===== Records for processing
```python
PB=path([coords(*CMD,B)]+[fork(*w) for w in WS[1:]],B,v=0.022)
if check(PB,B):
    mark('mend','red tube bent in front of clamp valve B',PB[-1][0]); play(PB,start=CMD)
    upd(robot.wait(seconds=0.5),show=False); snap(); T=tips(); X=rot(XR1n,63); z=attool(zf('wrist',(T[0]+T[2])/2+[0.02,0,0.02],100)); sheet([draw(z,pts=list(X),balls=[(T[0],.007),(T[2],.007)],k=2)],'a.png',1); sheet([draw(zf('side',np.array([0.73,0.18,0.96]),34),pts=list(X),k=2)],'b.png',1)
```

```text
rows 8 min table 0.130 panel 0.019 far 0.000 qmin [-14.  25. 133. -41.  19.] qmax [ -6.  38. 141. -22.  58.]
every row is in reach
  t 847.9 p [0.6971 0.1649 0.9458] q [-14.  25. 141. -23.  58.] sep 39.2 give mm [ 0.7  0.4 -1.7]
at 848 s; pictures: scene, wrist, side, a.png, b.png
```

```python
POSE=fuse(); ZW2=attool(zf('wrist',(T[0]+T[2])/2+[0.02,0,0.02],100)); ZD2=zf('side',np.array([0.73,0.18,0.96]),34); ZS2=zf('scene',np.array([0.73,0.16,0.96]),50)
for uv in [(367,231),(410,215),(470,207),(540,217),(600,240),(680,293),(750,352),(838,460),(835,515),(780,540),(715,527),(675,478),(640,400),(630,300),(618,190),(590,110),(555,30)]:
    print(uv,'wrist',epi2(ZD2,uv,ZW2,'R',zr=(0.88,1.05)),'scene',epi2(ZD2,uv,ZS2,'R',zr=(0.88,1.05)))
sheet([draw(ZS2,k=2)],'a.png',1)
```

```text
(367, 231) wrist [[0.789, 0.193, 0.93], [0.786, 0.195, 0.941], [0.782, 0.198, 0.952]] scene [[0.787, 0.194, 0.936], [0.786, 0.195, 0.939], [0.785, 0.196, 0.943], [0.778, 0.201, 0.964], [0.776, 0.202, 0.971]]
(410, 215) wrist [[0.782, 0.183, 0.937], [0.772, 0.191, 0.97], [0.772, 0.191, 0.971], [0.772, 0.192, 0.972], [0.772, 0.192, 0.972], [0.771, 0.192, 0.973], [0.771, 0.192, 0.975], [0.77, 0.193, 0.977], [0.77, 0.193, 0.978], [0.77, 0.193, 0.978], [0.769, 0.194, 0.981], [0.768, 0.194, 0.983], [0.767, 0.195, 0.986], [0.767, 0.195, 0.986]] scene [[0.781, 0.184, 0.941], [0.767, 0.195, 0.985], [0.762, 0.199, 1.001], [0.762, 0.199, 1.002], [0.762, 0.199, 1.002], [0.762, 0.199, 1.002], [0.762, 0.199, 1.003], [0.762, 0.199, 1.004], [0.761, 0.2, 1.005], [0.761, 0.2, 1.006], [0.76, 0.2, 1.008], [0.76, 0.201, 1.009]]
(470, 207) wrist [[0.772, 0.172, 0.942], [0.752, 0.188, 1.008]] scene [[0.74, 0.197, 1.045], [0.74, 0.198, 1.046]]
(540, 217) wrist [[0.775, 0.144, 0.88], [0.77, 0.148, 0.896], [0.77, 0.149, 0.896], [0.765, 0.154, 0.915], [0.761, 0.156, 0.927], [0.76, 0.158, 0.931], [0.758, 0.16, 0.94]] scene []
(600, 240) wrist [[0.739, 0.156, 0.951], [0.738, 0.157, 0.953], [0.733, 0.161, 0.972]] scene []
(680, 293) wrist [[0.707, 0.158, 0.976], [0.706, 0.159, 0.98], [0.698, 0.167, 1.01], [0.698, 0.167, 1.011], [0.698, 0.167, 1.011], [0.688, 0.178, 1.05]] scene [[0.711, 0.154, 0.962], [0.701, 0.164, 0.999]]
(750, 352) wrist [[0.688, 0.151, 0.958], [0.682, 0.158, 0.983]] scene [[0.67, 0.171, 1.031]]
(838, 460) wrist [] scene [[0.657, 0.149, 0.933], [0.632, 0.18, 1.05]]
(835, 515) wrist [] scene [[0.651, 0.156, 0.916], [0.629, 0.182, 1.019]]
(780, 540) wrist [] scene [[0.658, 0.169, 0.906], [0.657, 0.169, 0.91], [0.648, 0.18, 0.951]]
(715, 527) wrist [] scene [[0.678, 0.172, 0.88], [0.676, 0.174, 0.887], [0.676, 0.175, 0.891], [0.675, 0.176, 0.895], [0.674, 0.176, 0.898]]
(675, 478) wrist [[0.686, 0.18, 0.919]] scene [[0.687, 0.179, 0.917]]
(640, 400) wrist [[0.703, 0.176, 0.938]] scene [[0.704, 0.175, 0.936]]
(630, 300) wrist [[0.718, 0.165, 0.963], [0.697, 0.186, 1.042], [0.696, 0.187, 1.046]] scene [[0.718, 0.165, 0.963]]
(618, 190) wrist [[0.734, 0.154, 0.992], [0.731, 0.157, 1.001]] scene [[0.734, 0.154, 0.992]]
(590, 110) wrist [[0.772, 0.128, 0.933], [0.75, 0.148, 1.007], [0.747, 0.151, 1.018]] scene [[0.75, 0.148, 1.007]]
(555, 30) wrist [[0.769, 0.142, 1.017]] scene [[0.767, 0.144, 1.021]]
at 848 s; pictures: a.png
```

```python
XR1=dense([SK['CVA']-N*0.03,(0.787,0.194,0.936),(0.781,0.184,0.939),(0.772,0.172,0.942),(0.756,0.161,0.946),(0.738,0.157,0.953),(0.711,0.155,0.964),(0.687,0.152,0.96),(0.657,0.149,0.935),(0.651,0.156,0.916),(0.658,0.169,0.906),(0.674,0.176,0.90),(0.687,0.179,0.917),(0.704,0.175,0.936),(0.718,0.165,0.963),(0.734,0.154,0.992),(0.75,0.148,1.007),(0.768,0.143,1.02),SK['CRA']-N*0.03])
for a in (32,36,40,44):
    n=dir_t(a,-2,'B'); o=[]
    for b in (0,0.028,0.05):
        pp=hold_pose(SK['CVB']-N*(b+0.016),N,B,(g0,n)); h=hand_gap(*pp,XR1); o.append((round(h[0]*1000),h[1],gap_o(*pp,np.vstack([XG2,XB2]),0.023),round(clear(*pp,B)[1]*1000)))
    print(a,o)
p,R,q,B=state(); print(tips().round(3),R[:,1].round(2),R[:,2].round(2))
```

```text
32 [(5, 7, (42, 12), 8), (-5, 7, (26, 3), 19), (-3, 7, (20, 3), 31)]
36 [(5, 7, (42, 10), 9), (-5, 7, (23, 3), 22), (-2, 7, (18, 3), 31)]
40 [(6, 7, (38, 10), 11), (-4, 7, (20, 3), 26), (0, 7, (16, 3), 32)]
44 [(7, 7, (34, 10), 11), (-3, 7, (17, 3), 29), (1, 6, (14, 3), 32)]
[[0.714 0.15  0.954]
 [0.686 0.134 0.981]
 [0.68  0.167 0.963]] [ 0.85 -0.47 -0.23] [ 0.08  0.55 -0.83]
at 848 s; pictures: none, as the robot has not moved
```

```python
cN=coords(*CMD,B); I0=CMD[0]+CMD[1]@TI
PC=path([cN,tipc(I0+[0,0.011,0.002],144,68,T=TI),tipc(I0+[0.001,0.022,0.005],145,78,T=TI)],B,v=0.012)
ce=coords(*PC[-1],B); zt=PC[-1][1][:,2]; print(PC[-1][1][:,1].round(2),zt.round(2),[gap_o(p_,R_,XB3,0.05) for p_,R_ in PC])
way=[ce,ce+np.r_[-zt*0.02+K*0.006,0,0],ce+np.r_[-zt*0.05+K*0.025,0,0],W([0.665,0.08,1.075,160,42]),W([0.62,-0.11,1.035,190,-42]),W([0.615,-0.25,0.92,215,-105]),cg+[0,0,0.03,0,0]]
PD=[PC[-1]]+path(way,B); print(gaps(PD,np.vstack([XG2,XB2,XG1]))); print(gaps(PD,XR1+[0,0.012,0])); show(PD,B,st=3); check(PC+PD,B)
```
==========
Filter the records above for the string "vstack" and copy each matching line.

        pp=hold_pose(SK['CVB']-N*(b+0.016),N,B,(g0,n)); h=hand_gap(*pp,XR1); o.append((round(h[0]*1000),h[1],gap_o(*pp,np.vstack([XG2,XB2]),0.023),round(clear(*pp,B)[1]*1000)))
PD=[PC[-1]]+path(way,B); print(gaps(PD,np.vstack([XG2,XB2,XG1]))); print(gaps(PD,XR1+[0,0.012,0])); show(PD,B,st=3); check(PC+PD,B)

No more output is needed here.